Dabei reichten ihr wenige Themen, um den Saal einzufangen. Den Einstieg schaffte sie mit dem Rückblick auf ihren Auftritt bei "Markus Lanz" im ZDF, wo in der Sendung zuvor Schleswig-Holsteins Ministerpräsident Daniel Günther (CDU) noch das Verbot von Social Media und unliebsamer Online-Medien in den Raum gestellt hatte, angeblich, um die Meinungsfreiheit zu schützen. Weil er dafür bundesweit heftig kritisiert wurde, nahm nicht nur Günther davon wieder Abstand, auch Markus Lanz selbst wollte die Botschaft so nicht gehört haben. Für von Storch ein typisches Verhalten der Öffentlich-Rechtlichen, deren "Deutungshoheit" ohnehin längst Geschichte sei. Und doch hätten Sendungen wie die von "Lanz" auch "etwas Gutes: die Glaubwürdigkeit geht nochmal richtig runter!" – Applaus!

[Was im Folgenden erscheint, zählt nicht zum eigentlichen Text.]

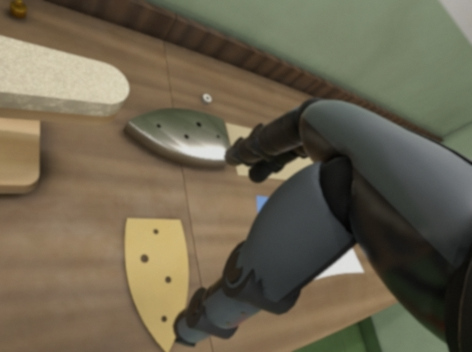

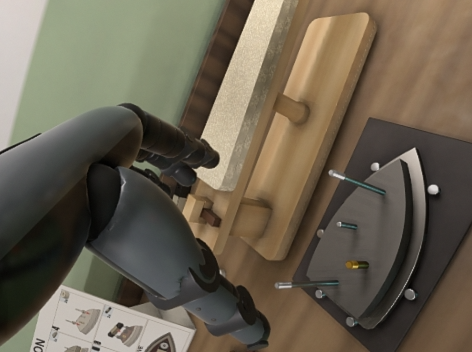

Immer wieder gab es auch kräftigen Applaus, als von Storch die Schuldenpolitik der Bundesregierung anprangerte, deutlich machte, dass allein die jährliche Zinslast dafür inzwischen bei 60 Milliarden Euro liegt und wohl noch weiter steigen wird. "Das ist alles irrsinnig!" Jubelnde Zustimmung brach los, als von Storch das Einstellen von Zahlungen an NGOs und den Stopp von LGBTQ – "oder wie das auch immer heißt" – Förderprojekten wie "Pride-Paraden" im Ausland forderte, während bei uns alles zusammenbreche: "Wir haben keinen einzigen Cent mehr in der Welt zu verschenken und zu verschwenden."

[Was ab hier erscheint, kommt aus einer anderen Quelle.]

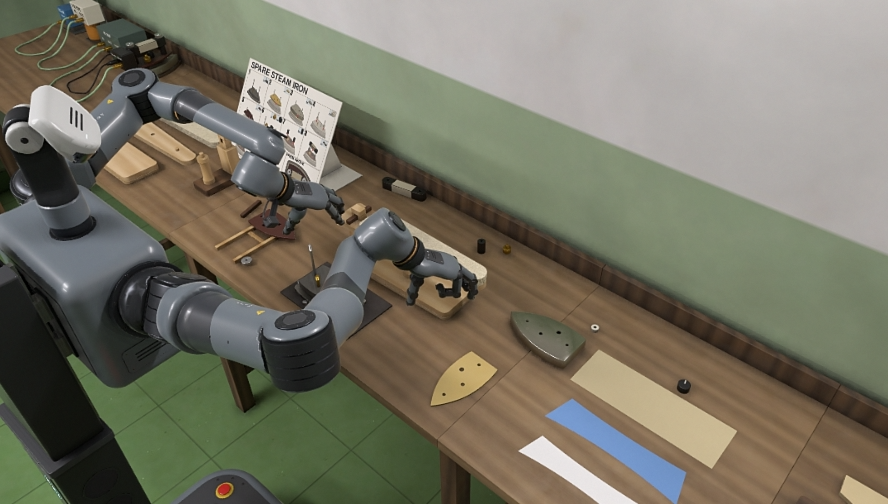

Kein gutes Haar ließ von Storch auch an der Wirtschaftspolitik: "Ein Euro Wachstum kostet uns drei Euro Schulden", rechnete von Storch vor. Auch die Energiepolitik laufe in die falsche Richtung: Deutschland schalte zwei Systeme ab und baue eine neue auf. "Wir zerstören eine funktionierende Energieversorgung." Und die Änderung des Grundgesetzes zur Abschaffung der Schuldenbremse noch nach der letzten Bundestagswahl bezeichnete sie als "Verfassungs-Putsch" und einen "Putsch gegen das Volk".
Auch die Arbeitsmarktpolitik der Bundesregierung bekam ihren Senf ab: "Wir haben nicht das Problem, dass die, die arbeiten, zu wenig arbeiten, sondern dass es zu viele gibt, die gar nicht arbeiten." Die soziale Hängematte könne sich Deutschland nicht mehr leisten: "Wenn Du was willst, dann musst Du was tun", forderte von Storch und erntete erneut viel Zuspruch.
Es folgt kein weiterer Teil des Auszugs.